How can the evolution of the Earth’s surface temperatures over several centuries be modelled? Biomathematics researchers have found a way to identify the relevant climate model parameters using data obtained through ice core analysis.

An Icelandic iceberg on exhibit in front of the Palais de la Découverte science museum in Paris. © INRA, MAITRE Christophe
By Pascale Mollier, translated by Teri Jones-Villeneuve
Updated on 12/01/2015
Published on 11/13/2015

Biomathematics researchers at INRA have developed an original modelling approach. The aim is to identify the parameters of a model that describes the dynamic of a variable of interest: the Earth’s temperature over time and space. First, a statistical correlation was established between data obtained through ice core analysis and the Earth’s surface temperature. Next, a climate model was selected: a simplified model called an energy balance model (EBM), which included various parameters. Lastly, the statistical correlation was used to estimate the parameter values that would lead to the most accurate results based on observations and temperatures obtained using the climate model.

It is hoped that modelling the Earth’s surface temperature over time will provide a better understanding of global climate changes, glacial periods and the determining factors of such events.

Using a statistical model to identify relevant parameters

Ice core data provide indications about the Earth’s surface temperature for a specific time and place based on analyses of the heavy and light isotopes present and observations of the type of ice. Nevertheless, some uncertainty remains with regards to the temperature and date estimates, because the farther back in time one goes (i.e., towards the base of the ice core), the more compacted the layers are and the harder it is to distinguish the strata.

“We built a probabilistic model that describes the observations as random variables that depend on the temperature,” explain Lionel Roques and Samuel Soubeyrand. “Despite some uncertainty regarding the data, this allows us to estimate the most likely parameter values of the climate model – in other words, those that would best explain the observations.
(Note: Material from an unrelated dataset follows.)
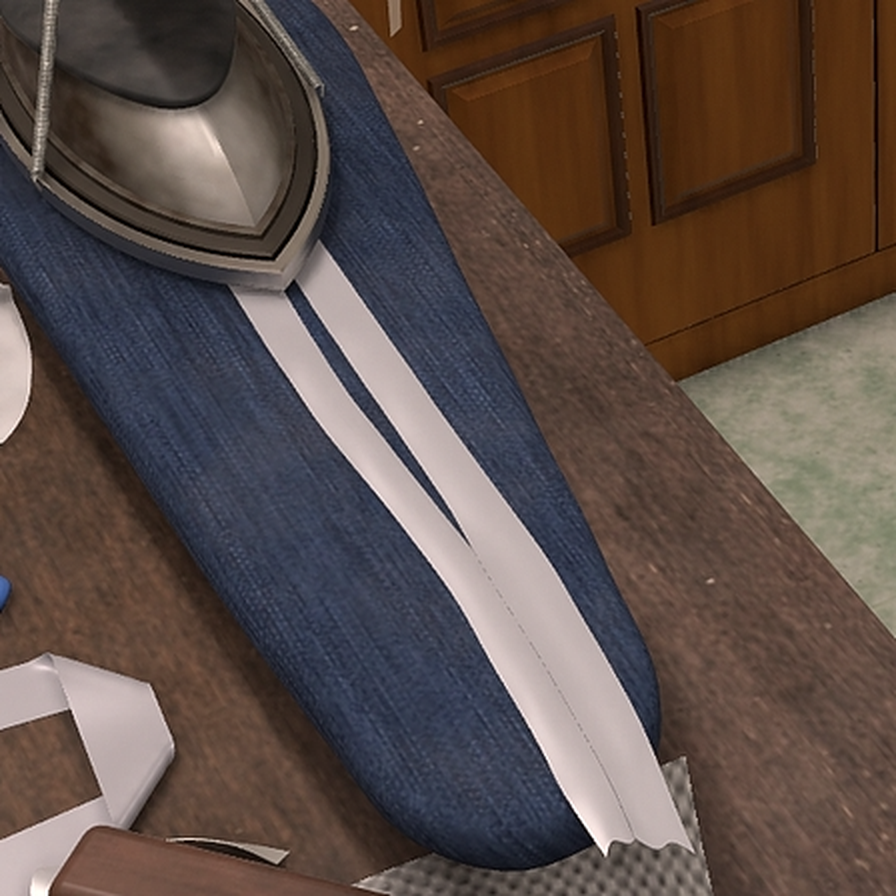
Once these values are estimated, the climate model estimates the temperature for any latitude and at any date in time.”

Inputting the climate model parameters

The climate model is based on a partial differential equation created using energy balances, i.e., the differences in incoming and outgoing solar radiation. The main parameters that determine energy balance are:

  • The greenhouse effect, due to the layer of atmospheric gases preventing the reflection of solar radiation and which is a factor in global warming.
  • Albedo, which is the ability of the Earth’s surface to reflect solar energy, determined by the type of surface and temperature. A white surface, such as ice, reflects much more solar energy, making it a factor in cooling. Dark surfaces, such as the ocean, absorb radiation and are a factor in warming. Albedo depends not only on current temperatures but also on past temperatures, which complicates modelling due to delayed influences.
  • Other parameters include temperature distribution patterns across the Earth, etc.

“Our approach has been validated using simulated ice core data. We hope to apply this method to real data as part of our joint research with the Department of Atmospheric and Oceanic Sciences at UCLA.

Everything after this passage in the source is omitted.